Irma Toledo
Old Town (Rupertinum)
Kuratorin: Tina Teufel
Irma Rafaela Toledo (Laufen, DE, 1910–Salzburg, AT, 2002), née Irma Friedman, adopts the artist’s name Toledo in a nod to a nickname from her youth. Her dream of forging a career as a painter does not come true until after the end of the Second World War. The daughter of a Jewish merchant family, she survives the war in hiding in the mountains near Salzburg. Working with limited resources, she produces her first paintings from 1945 onwards. Among the formative influences in Toledo’s work are the circle around the former Bauhaus student Max Peiffer-Watenphul and the painters Herbert Breiter and Slavi Soucek.

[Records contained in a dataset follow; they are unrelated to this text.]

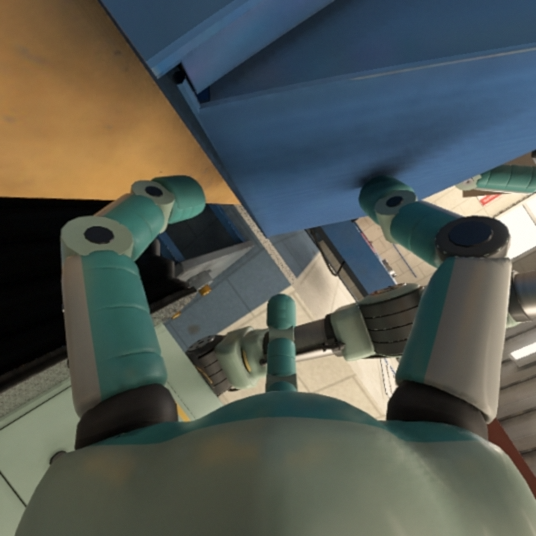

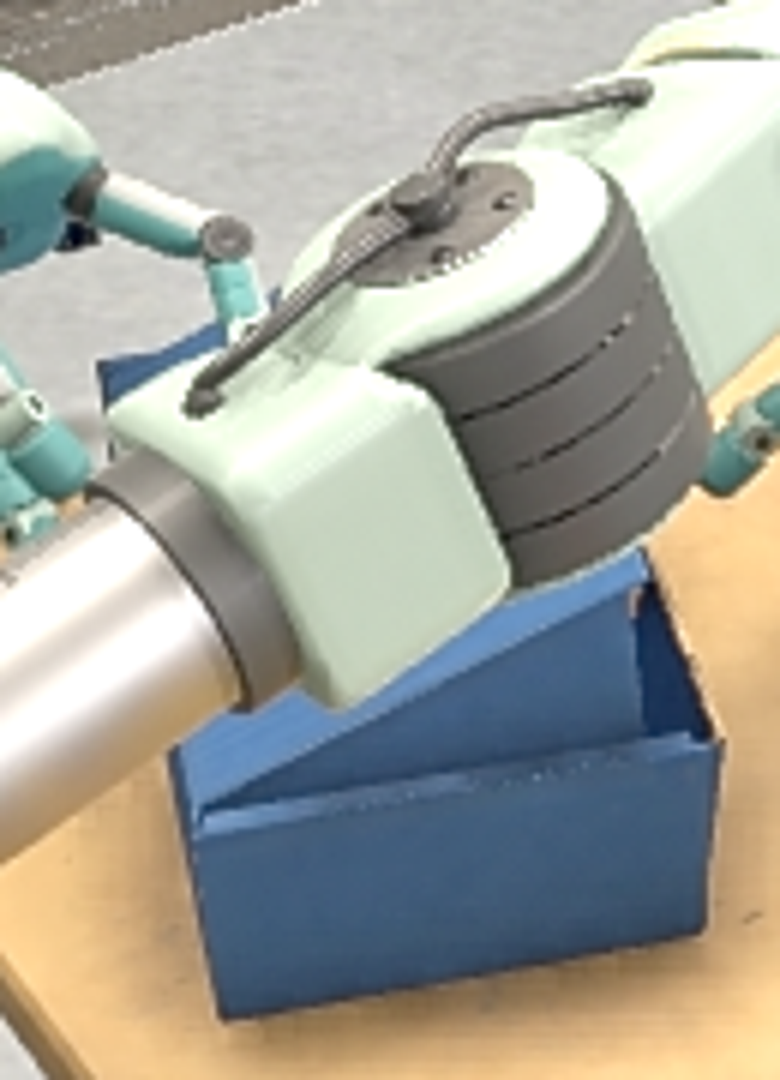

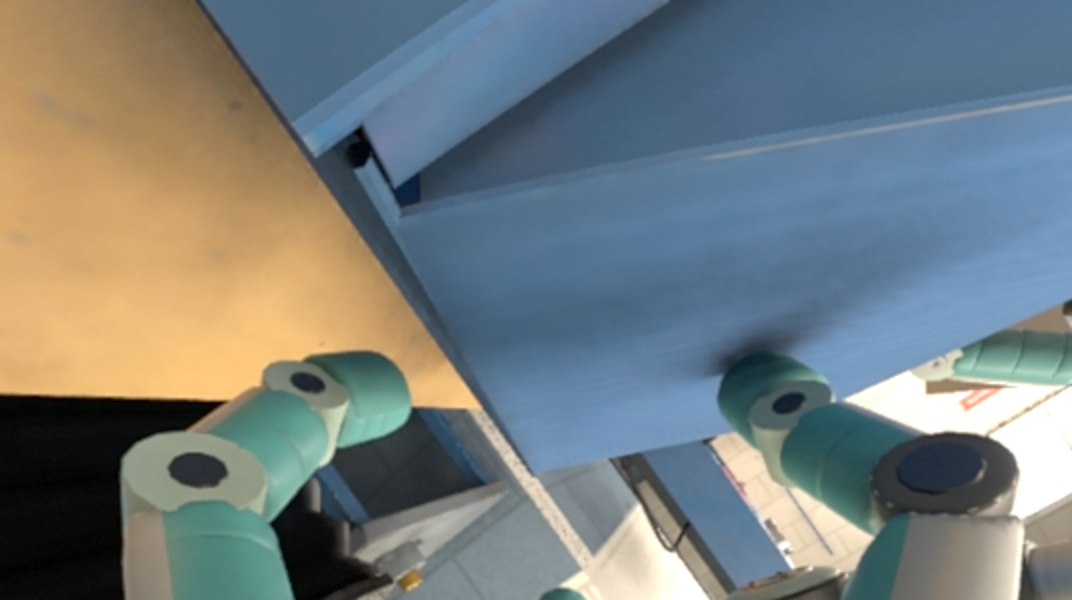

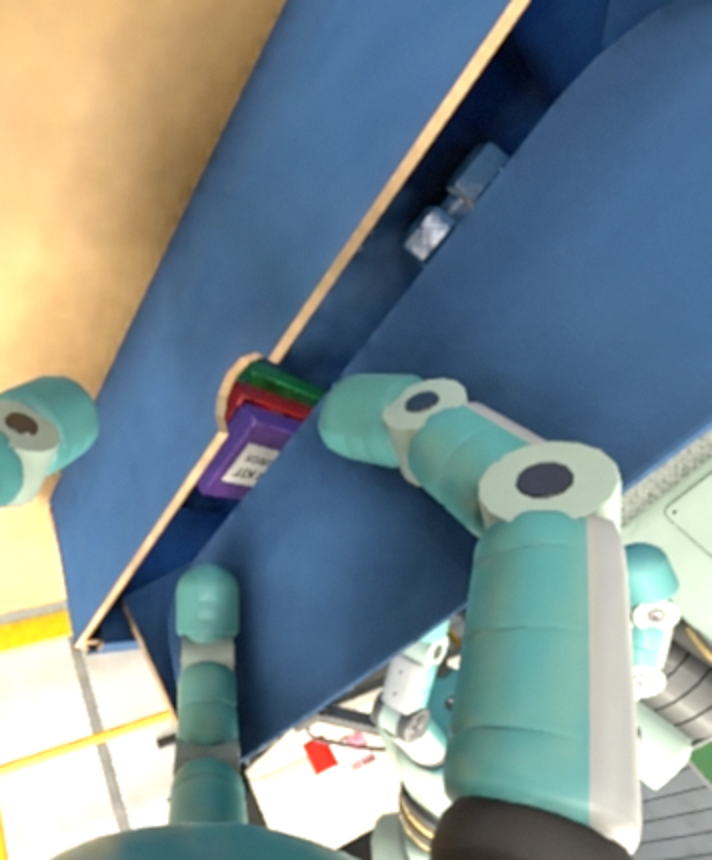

She is invited to join the “Salzburg Group,” an artists’ association founded in Salzburg in 1952; its membership includes the abovementioned artists as well as Agnes Muthspiel, Trude Engelsberger-Drioli, and others. When she attends Oskar Kokoschka’s “School of Seeing” at Hohensalzburg Fortress, an altercation escalates, and she stages a demonstrative “exodus” from his class.
Toledo’s oeuvre comprises views of the city of Salzburg, landscapes, still lifes, and portraits as well as works that are inspired by her searching meditations on faith and religion. The early paintings in particular reveal how the artist, while under the influence of the “Salzburg Group,” strives to devise her own style. Highlights include the painting Nächtlicher Garten (Nocturnal Garden) from 1967, in which an arbor bathed in moonlight becomes a dense theatrical backdrop, and Ur-Anfang (Primordial Beginning) from 1972, a fruit of her study of the book of Genesis.
The Museum der Moderne Salzburg’s collections include around twenty paintings, drawings, and prints by the artist. A selection, complemented by works of loan, will now be on view in the first exhibition dedicated to the artist at the museum, which will retrace the evolution of Toledo’s art from the early 1950s through the 1970s.